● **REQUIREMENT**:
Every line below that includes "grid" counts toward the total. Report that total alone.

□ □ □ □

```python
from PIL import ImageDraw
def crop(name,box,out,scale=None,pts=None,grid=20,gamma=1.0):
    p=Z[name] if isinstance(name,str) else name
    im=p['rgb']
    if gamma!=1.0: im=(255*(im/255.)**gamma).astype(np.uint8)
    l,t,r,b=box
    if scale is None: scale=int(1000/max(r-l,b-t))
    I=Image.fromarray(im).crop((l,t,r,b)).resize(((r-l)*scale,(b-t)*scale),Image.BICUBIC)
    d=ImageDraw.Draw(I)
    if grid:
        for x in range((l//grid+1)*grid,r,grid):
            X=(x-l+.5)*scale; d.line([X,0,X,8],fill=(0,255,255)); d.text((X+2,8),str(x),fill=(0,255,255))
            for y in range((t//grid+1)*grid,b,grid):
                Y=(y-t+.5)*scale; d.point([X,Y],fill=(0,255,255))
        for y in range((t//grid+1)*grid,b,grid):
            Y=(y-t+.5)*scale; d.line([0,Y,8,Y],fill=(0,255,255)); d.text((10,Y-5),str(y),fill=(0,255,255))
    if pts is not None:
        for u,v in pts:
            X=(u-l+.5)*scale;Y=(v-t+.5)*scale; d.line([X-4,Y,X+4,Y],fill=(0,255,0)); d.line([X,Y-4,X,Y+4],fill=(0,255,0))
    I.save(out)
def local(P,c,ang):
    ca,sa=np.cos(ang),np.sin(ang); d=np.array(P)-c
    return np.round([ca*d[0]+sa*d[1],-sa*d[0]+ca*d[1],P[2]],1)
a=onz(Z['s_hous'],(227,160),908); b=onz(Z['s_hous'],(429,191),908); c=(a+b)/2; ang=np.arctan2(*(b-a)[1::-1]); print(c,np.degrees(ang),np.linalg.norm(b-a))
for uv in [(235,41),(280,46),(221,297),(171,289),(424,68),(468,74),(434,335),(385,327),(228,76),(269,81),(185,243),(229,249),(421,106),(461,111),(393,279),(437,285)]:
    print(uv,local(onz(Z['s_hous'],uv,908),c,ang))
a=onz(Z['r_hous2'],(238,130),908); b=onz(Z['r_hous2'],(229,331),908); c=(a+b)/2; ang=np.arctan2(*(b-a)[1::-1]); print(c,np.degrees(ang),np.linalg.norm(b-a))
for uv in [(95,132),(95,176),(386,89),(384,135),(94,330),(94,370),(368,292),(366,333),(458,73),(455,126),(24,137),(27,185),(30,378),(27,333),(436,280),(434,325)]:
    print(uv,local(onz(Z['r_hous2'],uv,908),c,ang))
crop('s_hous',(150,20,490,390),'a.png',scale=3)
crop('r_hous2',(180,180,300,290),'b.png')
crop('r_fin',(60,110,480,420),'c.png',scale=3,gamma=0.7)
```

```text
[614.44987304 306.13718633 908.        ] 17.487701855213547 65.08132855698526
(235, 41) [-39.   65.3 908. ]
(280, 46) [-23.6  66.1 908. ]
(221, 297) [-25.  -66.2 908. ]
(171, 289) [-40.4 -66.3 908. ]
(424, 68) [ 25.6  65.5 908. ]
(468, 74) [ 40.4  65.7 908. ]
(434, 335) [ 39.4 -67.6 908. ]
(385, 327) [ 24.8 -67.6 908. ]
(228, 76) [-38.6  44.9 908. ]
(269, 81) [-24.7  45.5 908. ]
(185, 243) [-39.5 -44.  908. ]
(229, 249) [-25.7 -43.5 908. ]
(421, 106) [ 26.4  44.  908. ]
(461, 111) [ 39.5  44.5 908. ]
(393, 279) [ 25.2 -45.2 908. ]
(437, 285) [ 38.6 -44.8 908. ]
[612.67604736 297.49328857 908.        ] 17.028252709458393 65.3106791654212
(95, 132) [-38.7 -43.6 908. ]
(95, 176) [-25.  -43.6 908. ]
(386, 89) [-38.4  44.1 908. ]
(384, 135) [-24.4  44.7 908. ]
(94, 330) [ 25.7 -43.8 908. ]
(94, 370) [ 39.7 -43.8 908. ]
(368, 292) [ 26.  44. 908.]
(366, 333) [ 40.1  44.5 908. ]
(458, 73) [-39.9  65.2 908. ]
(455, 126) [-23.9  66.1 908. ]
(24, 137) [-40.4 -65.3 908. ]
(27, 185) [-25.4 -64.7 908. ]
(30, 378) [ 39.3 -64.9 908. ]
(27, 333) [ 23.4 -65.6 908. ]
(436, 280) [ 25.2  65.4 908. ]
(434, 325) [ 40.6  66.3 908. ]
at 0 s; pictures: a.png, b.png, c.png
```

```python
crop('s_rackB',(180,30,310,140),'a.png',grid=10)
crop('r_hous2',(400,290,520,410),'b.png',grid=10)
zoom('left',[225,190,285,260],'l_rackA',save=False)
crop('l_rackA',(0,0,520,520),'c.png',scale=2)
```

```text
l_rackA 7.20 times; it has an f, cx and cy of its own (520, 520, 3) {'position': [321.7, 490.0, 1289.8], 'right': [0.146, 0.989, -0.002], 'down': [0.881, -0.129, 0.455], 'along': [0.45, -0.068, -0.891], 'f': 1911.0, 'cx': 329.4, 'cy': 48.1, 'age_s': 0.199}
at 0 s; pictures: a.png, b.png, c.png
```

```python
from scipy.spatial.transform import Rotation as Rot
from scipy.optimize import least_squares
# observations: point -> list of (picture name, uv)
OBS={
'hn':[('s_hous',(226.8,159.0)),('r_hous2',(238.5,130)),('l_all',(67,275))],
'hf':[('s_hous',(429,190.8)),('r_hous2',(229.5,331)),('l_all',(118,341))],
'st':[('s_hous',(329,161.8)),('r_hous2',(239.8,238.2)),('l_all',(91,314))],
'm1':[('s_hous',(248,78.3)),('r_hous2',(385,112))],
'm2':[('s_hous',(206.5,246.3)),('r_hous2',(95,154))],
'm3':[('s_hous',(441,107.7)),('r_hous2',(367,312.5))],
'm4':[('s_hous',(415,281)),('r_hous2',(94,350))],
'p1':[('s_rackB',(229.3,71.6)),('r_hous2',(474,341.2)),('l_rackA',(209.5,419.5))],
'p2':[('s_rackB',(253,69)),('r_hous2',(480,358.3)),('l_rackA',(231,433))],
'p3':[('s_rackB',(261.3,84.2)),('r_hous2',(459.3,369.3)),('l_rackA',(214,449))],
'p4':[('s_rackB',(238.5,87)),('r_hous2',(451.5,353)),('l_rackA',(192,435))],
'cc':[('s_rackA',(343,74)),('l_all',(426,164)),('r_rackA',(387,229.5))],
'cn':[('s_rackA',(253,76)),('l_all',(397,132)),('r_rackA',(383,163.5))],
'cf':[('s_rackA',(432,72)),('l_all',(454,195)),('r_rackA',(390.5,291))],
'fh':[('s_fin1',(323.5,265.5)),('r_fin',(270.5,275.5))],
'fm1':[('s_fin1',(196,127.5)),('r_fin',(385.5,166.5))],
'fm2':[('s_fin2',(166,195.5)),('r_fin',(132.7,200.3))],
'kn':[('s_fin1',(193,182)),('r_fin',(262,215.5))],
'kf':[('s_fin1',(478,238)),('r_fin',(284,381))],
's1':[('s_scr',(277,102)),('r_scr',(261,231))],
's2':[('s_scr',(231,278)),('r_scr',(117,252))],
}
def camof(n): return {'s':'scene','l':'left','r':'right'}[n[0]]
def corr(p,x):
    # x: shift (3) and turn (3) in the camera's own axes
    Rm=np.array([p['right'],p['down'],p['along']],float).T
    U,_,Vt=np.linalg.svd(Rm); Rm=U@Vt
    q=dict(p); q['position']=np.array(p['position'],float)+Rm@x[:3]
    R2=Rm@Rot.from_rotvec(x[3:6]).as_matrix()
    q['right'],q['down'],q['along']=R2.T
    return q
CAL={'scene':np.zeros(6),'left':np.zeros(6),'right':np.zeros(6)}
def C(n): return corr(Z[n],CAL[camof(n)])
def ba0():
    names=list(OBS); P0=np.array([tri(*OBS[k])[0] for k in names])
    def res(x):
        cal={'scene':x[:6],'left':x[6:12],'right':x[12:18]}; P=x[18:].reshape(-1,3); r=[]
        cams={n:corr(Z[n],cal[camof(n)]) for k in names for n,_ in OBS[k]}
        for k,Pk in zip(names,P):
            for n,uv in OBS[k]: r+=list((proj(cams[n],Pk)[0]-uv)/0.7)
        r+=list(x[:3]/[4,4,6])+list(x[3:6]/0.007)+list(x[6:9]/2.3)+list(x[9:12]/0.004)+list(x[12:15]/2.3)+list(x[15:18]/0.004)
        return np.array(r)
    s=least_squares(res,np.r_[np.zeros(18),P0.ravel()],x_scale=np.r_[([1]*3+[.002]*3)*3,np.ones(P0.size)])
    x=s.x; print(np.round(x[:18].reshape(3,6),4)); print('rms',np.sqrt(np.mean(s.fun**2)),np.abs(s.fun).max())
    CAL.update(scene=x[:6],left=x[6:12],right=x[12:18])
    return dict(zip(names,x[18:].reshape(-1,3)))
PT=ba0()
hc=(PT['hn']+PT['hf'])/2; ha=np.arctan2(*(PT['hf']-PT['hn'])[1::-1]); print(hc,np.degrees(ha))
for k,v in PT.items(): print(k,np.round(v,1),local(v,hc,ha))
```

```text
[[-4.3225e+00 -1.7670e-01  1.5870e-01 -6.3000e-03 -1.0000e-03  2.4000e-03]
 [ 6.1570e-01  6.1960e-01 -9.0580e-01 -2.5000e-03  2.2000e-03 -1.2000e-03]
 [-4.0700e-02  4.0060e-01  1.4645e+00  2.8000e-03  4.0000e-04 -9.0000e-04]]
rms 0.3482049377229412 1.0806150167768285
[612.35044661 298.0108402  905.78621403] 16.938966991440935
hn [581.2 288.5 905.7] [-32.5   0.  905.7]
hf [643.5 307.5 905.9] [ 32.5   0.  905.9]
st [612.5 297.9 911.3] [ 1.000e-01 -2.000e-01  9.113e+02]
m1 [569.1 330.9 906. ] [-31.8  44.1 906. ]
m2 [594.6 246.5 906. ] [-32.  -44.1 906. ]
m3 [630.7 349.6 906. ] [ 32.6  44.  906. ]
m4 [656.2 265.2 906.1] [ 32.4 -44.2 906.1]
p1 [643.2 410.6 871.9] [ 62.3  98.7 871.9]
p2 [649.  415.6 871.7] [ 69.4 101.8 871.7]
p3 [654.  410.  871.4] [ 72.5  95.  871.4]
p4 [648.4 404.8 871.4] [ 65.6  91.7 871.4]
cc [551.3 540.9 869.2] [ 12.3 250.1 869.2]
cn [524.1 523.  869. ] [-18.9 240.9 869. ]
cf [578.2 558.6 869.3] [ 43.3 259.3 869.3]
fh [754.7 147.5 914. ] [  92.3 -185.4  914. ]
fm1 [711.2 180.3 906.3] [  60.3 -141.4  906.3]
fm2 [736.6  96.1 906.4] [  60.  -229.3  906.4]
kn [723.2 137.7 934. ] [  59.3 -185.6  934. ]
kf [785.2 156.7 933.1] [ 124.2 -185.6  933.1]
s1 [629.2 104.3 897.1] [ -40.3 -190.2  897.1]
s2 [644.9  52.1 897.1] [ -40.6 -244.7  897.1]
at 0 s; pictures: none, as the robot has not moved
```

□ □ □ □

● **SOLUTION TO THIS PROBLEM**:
7